バルサ下部組織時代にはボージャンの直訴も却下した経緯も【写真:Getty Images】

写真拡大

高校サッカーで時に美談となるケガを押しての奮闘

「エースも故障があれば、たとえクラシコでもプレーはさせない」――ジョアン・サルバンス(元バルセロナ・カンテラ監督)

 全国高校選手権予選が佳境に入りつつある。毎年無責任なメディアは、決まって故障の痛みに耐えてプレーをした選手の頑張りを讃える。

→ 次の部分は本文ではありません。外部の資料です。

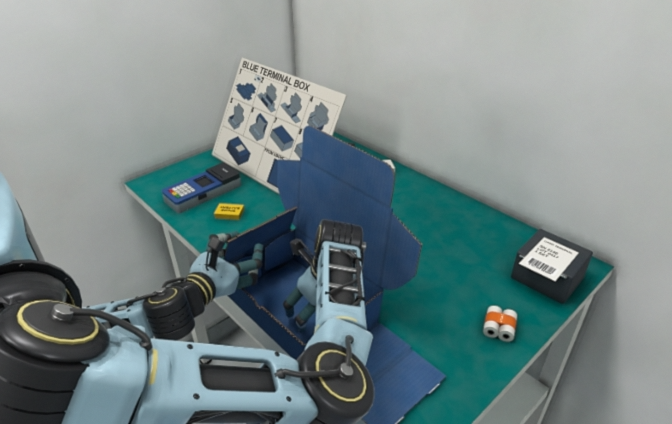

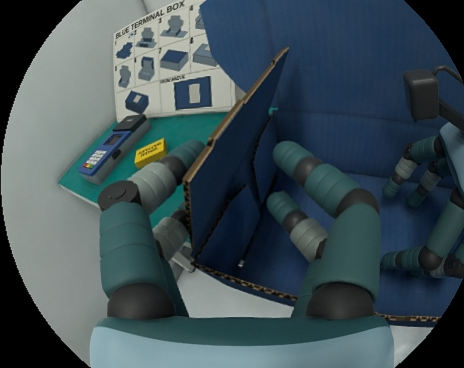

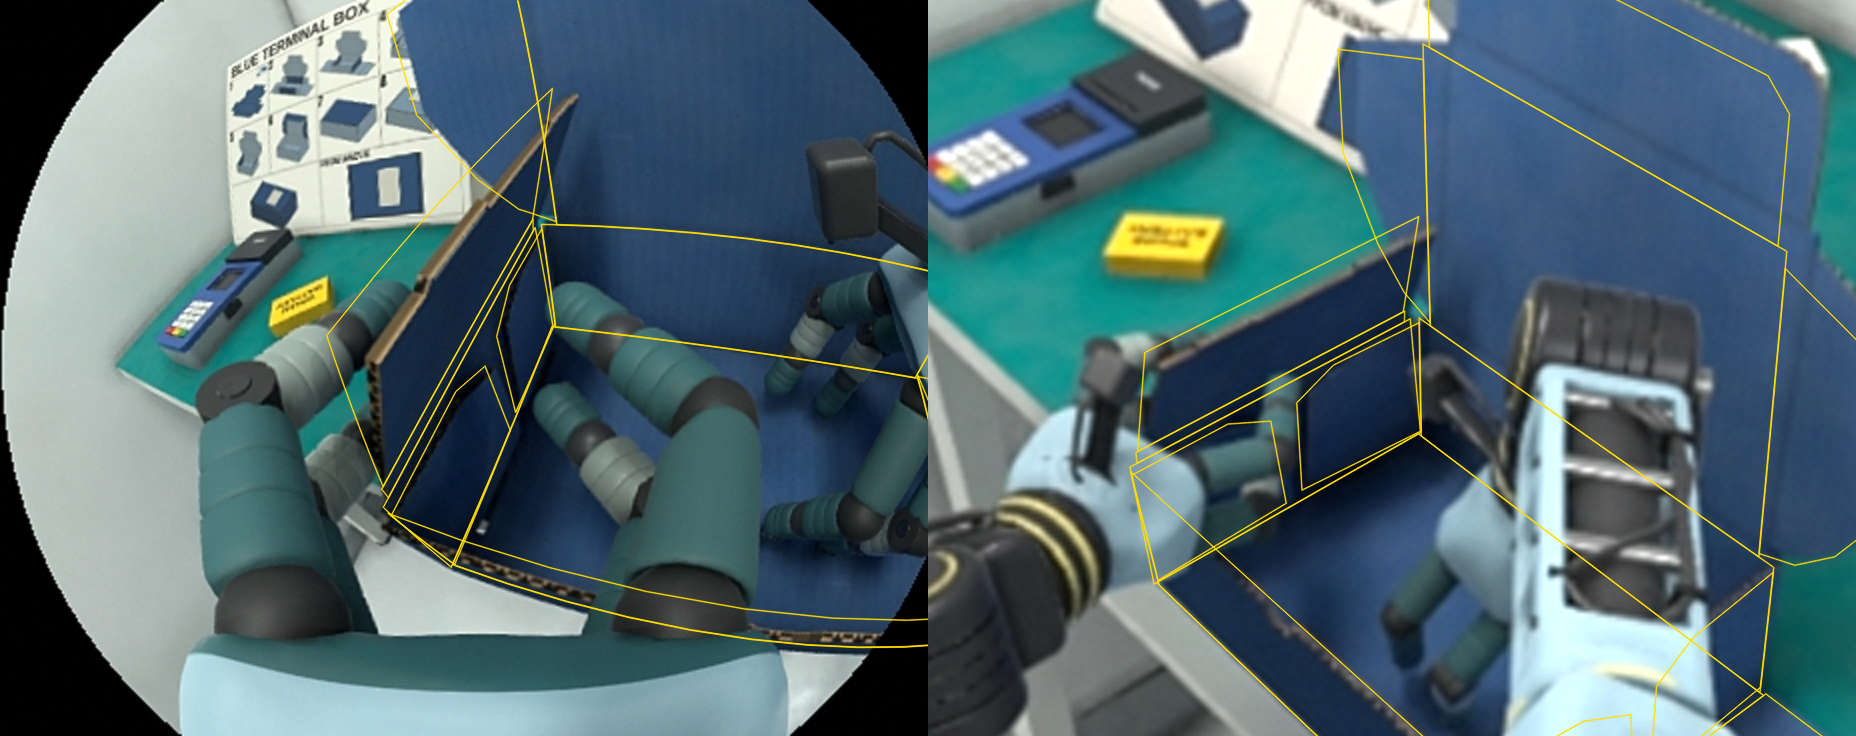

 確かに高校選手権は、判断の難しい大会である。大半の選手たちは、プロを目指すわけではない。幼少時から取り組んできた思い出作りの集大成と捉えることもできる。この大会に向けて厳しいトレーニングを課してきた指導者の側も、育成のプロセスではなく、終着点と考えれば、無理をしてでもピッチに立たせてあげようと親心が働くのだ。

 実際に、ある選手権優勝校の監督は言い切った。

「我々は世界を目指してやっているわけではない。高校で勝つためにやっているんだ」

しかし皮肉なことに、こんなことを言い放つ監督の下からも、日の丸をつけて戦う選手が羽ばたいている。同じトレーニングをしても、トップレベルのプロに育つケースもあれば、その後の長い人生を苦しみ続けるような故障を抱えてしまう選手もいる。

 ただし、それでもマスコミは成功例ばかりをクローズアップするので、世界に例を見ないような非効率で疲労ばかりを溜め込むトレーニングが、時には称賛を集めてしまうことになる。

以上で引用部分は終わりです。